Tunrida śliczna łazienka  😉 Gryzonie też  :kwiatek:
Szynszyl dzisiaj mi wpadł do sedesu  ❗  😲

Zdążyłam go postawić i zaraz usłyszałam "plump"

Więc ostrzegam  😉
Kayra   Kucusiowy wariat :P
11 stycznia 2011 06:24
Dramka, hehe niezłe, mi kiedyś wiewiór wpadł do kubka z herbata. Wyszłam na chwile, zostawiłam samego po czym wracam, a jego nie ma! Szukam, szukam... Patrzę, a z mojego kubka wystają tylko nogi i ogon 😁
To mi wczoraj jak zostawiłam nutelle otwartą to za moment sasha już siedziała w środku  😁 Mojej mamie całą palme zjadły , kabel od lampy jest w strzępach , pies chciał zjeść najmniejszą , a Sasha pogryzła mi fretkę  😲
Szynszyl przeżył nie zły szok. Póżniej latał i się tarzał nonstop
szafirowa   inaczej- może być równie dobrze
11 stycznia 2011 21:36
Dramka, Twoje zwierzaki zawsze jakies takie 'odjechane' 😁

A ja wczoraj wstaje sobie skoro swit, polprzytomna wsypuje wyszonowi zarcie... i nic, zero reakcji. patrze, a z domku wysteje ogon jakos w dziwnej pozycji. wolam (zawsze reaguje), ale ogon sie nie poruszyl... podnosze domek,myszon zwiniety bez ruchu, poruszam- nic... Mysle sobie- no odszedl myszonek, troszke juz ze mna pobyl, grunt ze we snie. A ze bardzo sie spieszylam i nie mialam pomyslu jak 'pochowac' zwierza zima, to odlozylam temat na popoludnie. Przykro mi bylo caly dzien, bo lubilam moja lysa mysz. I moje koty lubily. Ale no trudno.

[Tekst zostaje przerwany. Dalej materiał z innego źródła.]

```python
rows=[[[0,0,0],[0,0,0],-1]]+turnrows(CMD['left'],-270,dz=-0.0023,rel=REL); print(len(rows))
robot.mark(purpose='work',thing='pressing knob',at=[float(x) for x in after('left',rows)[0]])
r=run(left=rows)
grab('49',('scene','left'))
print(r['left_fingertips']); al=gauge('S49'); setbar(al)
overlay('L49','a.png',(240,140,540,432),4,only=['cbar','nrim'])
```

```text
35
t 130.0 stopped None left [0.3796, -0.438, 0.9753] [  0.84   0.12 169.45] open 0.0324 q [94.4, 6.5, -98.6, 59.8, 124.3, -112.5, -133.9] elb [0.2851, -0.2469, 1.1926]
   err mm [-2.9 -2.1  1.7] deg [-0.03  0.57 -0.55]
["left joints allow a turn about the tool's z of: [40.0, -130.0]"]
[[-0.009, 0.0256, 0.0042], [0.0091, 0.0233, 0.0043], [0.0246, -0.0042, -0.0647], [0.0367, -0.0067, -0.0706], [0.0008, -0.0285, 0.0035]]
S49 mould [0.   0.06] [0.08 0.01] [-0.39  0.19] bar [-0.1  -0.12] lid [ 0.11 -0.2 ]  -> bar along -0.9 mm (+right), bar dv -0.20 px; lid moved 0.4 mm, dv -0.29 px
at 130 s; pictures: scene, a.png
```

Wracam po poludniu do domu, rozmawiam sobie przez telefon i slysze... jakis charakterystyczny dzwiek. Patrze...patrze... a myszon jak gdyby nigdy nic wzera ziarenka o.O no zmartwychwstal skubany!
Miałam taki przypadek ze szczurem. Przestało młode oddychać i już już mieliśmy chować, a szczur wstał i się pozbierał. Miał tak płytki oddech, że ledwo szło wyczuć, a chłop obstawia zatrucie czymś z wody.
szafirowa- no to STO LAT dla myszona !  😁

dramka- opowiem twoją historię synkowi, to może nie będę musiała mu wiecznie przypominać, żeby spuścił wodę po sobie. Lepiej wyciągać szynszyla z czystego kibla.  😜
Kot nie nadąża..
szafirowa   inaczej- może być równie dobrze
11 stycznia 2011 21:48
wniosek- myszy sie rano nie budzi, mysza ma mocny sen 😁 ale dzisiaj jak wstalam to wychylila nocha i sie 'zameldowala' 😉
Tunrida Na szczęście sedes był czysty  😁 biedny szynszyl..
Manta   Tyłkoklep leśny =)
12 stycznia 2011 15:00
wniosek- myszy sie rano nie budzi, mysza ma mocny sen 😁


moje wszystkie (aktualnie nie wiem ile, malo jakos, w "najlepszym czasie" ok 80) budza sie i budzily od razu po otwieraniu boksow 🙂
Scottie   Cicha obserwatorka
12 stycznia 2011 19:06
Szynszyl dzisiaj mi wpadł do sedesu  ❗  😲

Zdążyłam go postawić i zaraz usłyszałam "plump"

Więc ostrzegam  😉


Też miałam raz taką sytuację. Mój poprzedni szczur biegał luzem po mieszkaniu i wskoczył do kibelka na piętrze. Ja myjąc się w łazience na dole myślałam, że to moja koleżanka na górze... załatwia co musi 😉 A później rozległo się wielki "O MATKOOOOOOOO, SZCZUR WYSZEDŁ Z KIBLA!!!!!!!"
przedstawiam Borka, który trafił do mnie, bo został znienawidzony przez właścicielkę za śmiertelne nadgryzienie swojego kumpla z klatki. resocjalizacja postępuje zgodnie z planem.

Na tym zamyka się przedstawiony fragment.